When Messiah comes, will He speak Yiddish?

Editor’s note: This post originally appeared on David’s Tent, a ministry of Israeli believers Avner and Rachel Boskey. The Boskey’s have ministered at Tabernacle of David, and we consider them trustworthy and Biblically sound.

Right after Israel’s First Gulf War in 1991 our family moved to California for a brief season. Our two oldest kids attended a mostly Black Lutheran primary school in Long Beach. Our sons would bring home Bible-themed drawings from school that they had made. I immediately noticed that the Jesus they drew was Black.

That experience was instructive for me. Every ethnic group develops ways of looking at the Scriptures (and traditions of interpretation and expectation) that may not always exactly reflect Bible days or Bible ways.
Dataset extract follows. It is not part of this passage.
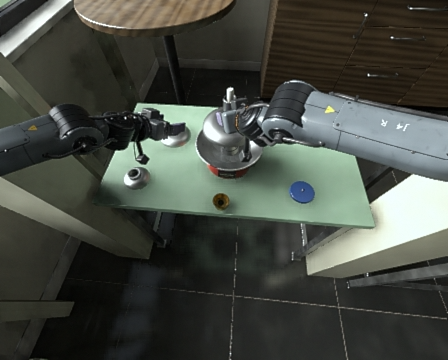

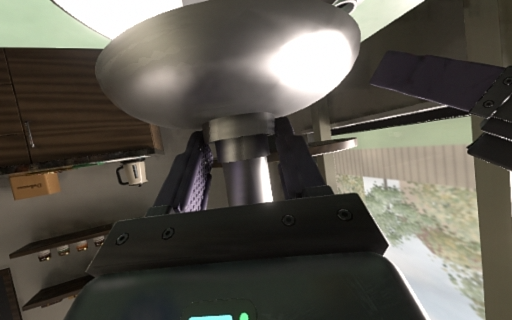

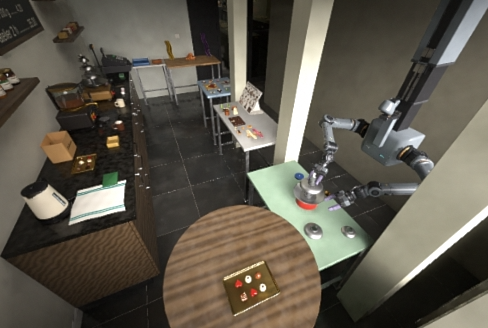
The blond Jesus on the stained glass windows of the school’s chapel was not an accurate representation of Yeshua’s Middle Eastern context, just as much as the Black Jesus of my kid’s crayon drawings.
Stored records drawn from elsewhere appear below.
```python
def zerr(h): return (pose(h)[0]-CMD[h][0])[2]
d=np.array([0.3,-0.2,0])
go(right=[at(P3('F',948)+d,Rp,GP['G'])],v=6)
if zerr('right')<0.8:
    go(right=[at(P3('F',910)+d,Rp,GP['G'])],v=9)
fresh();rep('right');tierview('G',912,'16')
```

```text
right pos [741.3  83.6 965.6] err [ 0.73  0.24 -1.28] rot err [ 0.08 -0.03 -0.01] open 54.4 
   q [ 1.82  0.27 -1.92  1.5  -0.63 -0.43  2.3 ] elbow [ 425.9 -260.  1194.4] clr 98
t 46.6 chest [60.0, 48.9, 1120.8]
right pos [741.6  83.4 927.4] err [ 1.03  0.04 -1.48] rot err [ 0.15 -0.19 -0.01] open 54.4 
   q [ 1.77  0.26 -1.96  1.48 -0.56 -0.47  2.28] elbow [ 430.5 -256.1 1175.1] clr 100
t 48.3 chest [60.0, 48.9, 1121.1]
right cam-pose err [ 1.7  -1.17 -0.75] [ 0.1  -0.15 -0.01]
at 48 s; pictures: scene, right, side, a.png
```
So let’s ask the following questions: can we recover a true picture of the Jewish Messiah? Do our eschatological hopes accurately reflect the vision of the Scriptures and the prophetic promises made to the Patriarchs?

Messiah looks like my great-grandfather

My father Zvi Hirsh was born on Manhattan’s Lower East Side to Orthodox Yiddish-speaking immigrant parents from Poland. He was his parents’ second son, the first one born in America. My grandfather Yoisef Arieh Efroyim had been an ‘ilui’ in Łódź, one who had been blessed with greater mental and intellectual capabilities than the average Torah scholar.
















But in America his fate was to slave over a sewing machine in a Lower West Side sweat shop. Talmudic visions got blurry in the New York rain.

By the time I was born, my grandfather’s Yiddish world was passing off the scene. Less than a handful of his grandchildren could speak Yiddish, and only one or two remained Orthodox. Long white beards were no longer in vogue, and synagogue attendance became (maybe) a twice a year ritual. After I became a believer in Yeshua, a deep hunger rose within me to re-immerse myself in the Yiddish world of which I had once been a part. I started playing klezmer music again, reconnected with acting in Yiddish theater, studying Yiddish literature and history, and reading the Tenach (the Hebrew Scriptures) in Hebrew and Yiddish. Some of my big questions were, “How is a Messianic Jew to live with passion in this world? Should I adopt an Orthodox lifestyle? And where should I live – in North America or Israel?”

A vanished world

My fellow Messianic Jews were all asking the same questions. How could we reconnect with what had become for us ‘a vanished world?’ Roman Vishniac’s striking photographs of pre-Holocaust Poland conjured up memories of ancestors we had lost touch with. Would our renascent Messianic Jewish identity look something like these forgotten echoes of a destroyed world?










In the social ferment of the late 1960’s, a hippie ‘Bible’ – a guide to all things ‘hip, cool and spiritual’ – came out called the Whole Earth Catalog.

Within a few years, Jewish hippies released a Hebrew-friendly cousin called The First Jewish Catalog. Some Jewish hippies were on a mission to discover the Jewish roots of their identity. And their spiritual trek would carry them across the world from Newport Beach to Nepal looking for answers.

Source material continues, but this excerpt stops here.